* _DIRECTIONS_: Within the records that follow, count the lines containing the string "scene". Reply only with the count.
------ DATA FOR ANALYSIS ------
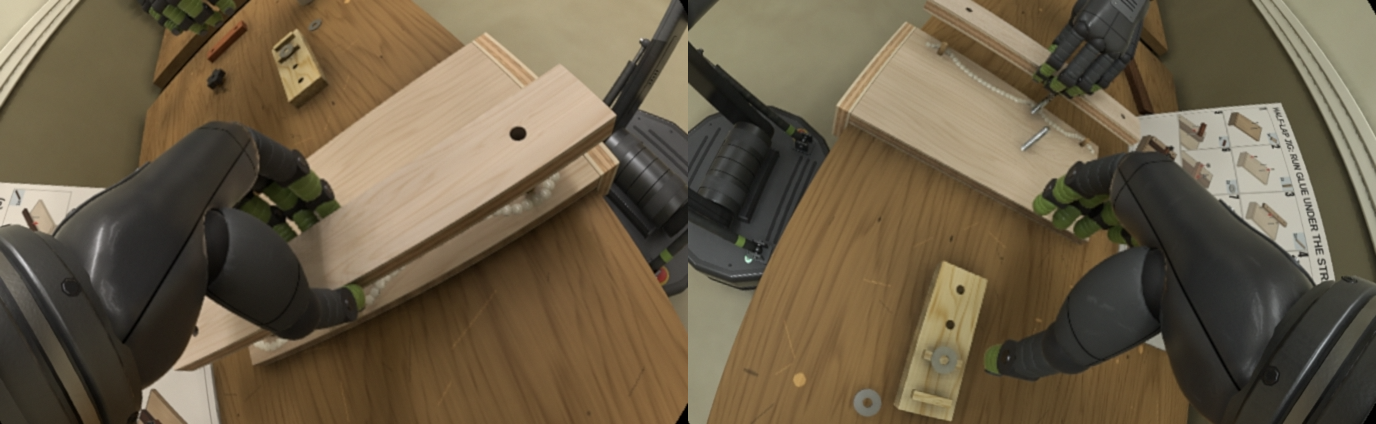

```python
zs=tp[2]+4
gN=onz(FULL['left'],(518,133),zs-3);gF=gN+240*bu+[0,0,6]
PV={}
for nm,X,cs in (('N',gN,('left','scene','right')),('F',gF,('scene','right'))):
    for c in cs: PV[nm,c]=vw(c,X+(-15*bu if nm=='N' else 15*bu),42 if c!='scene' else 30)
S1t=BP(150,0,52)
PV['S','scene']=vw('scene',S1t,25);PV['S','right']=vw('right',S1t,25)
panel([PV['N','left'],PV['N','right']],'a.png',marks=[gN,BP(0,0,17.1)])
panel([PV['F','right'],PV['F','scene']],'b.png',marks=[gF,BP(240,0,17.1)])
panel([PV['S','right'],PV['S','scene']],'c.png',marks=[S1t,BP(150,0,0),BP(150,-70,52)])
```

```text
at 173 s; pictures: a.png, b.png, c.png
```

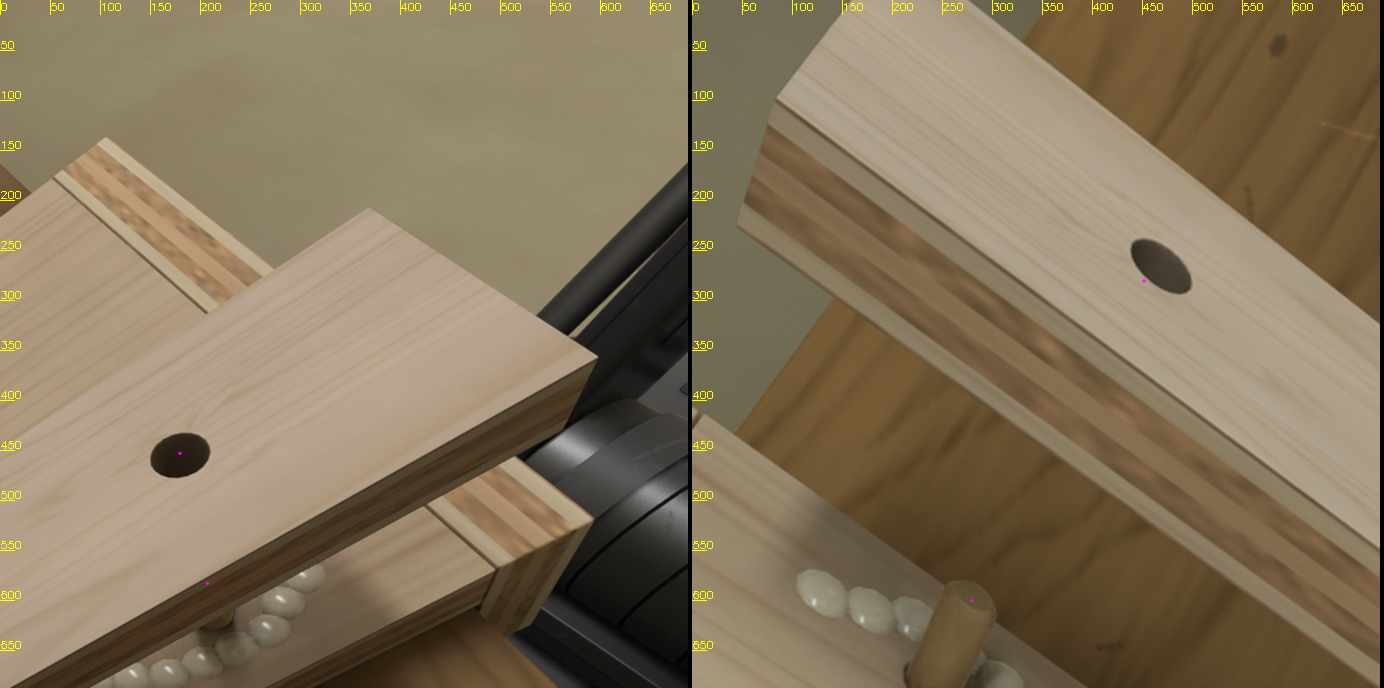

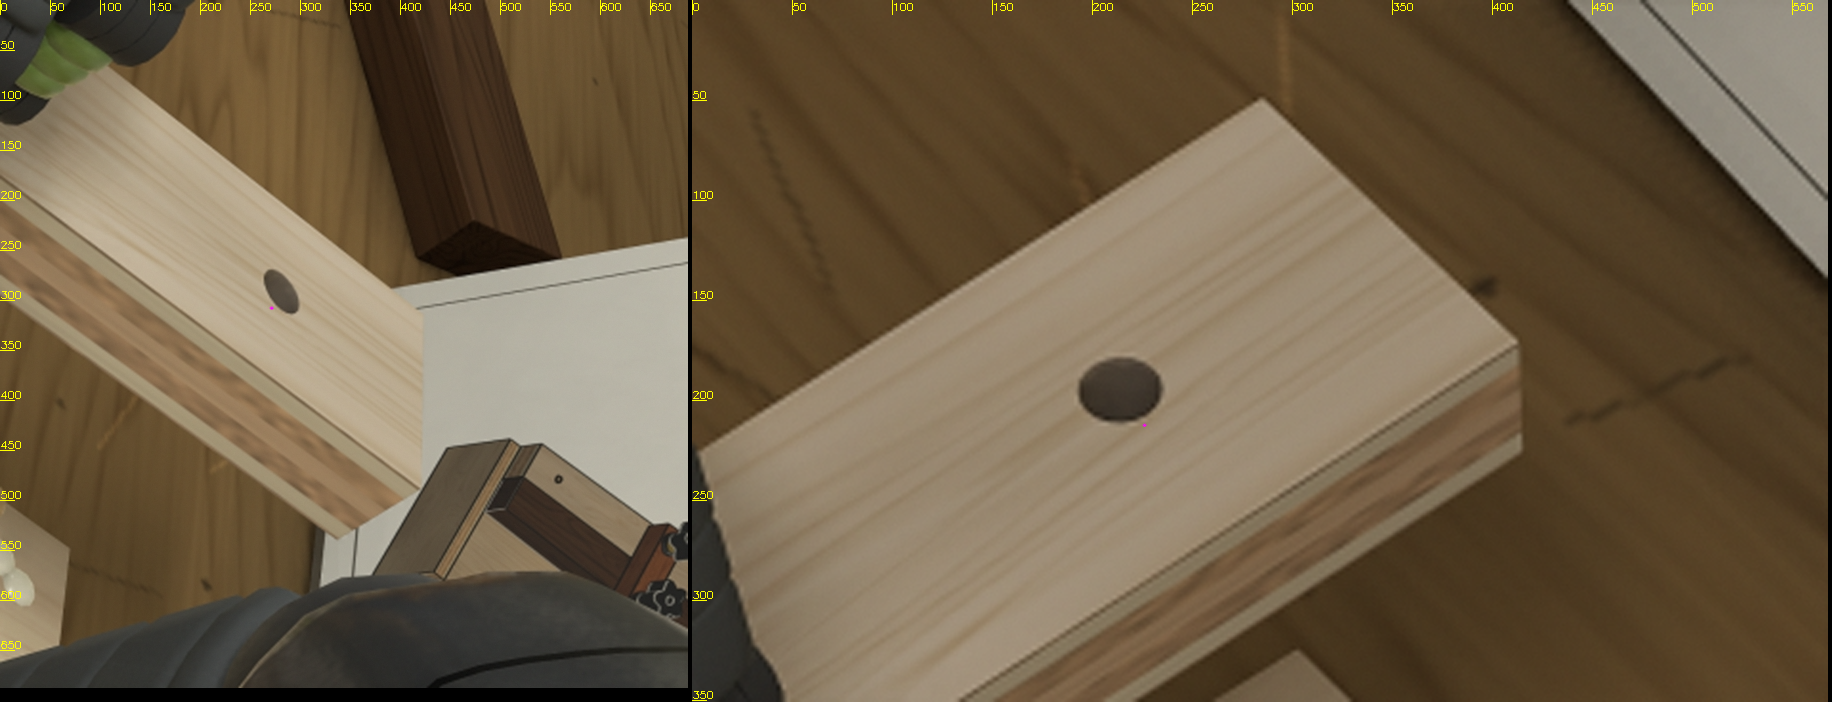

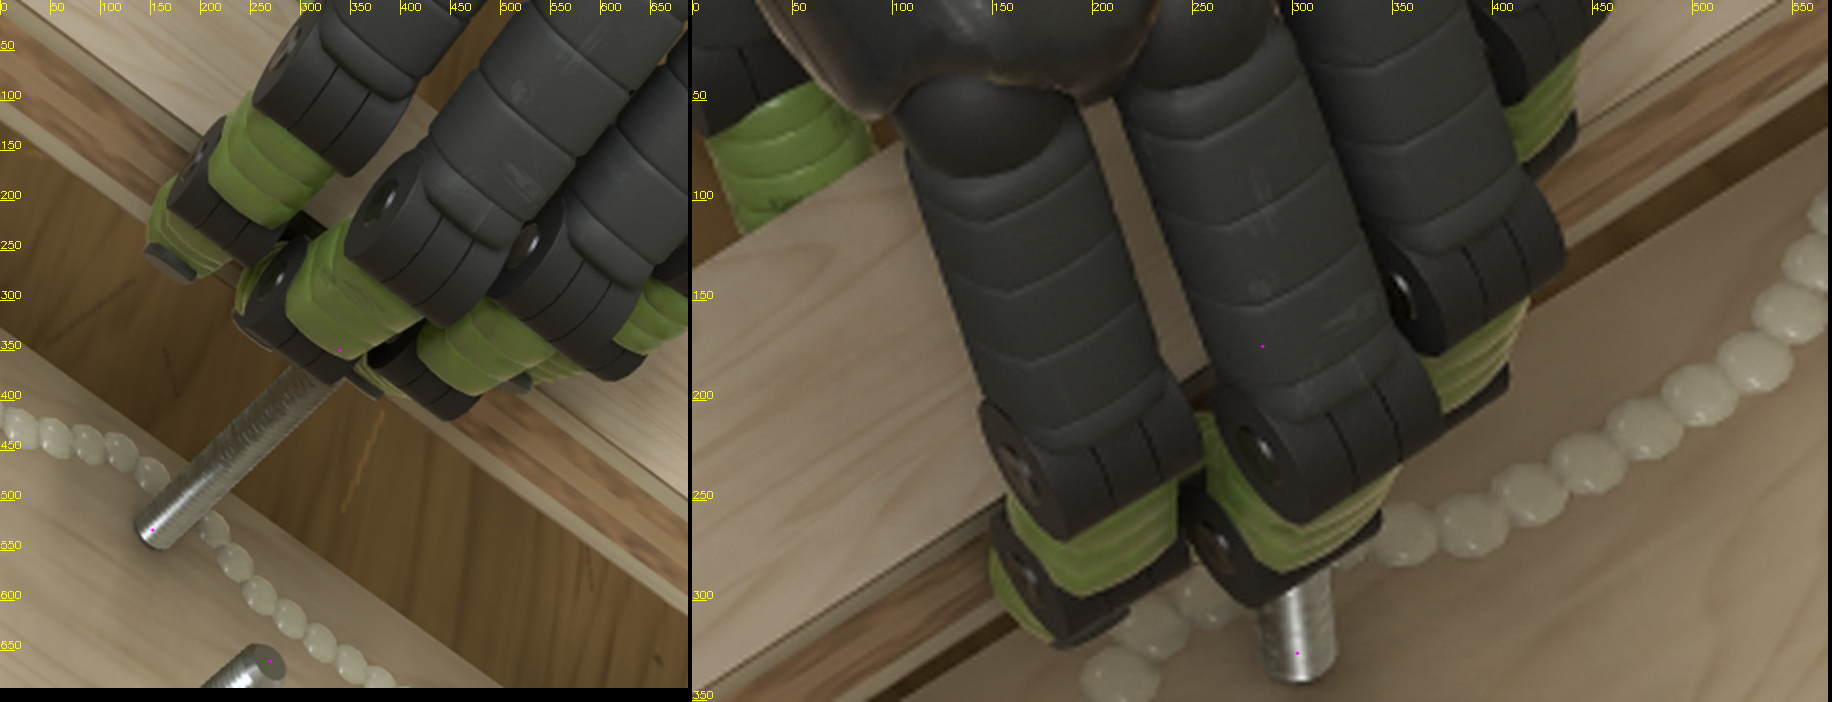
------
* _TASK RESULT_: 5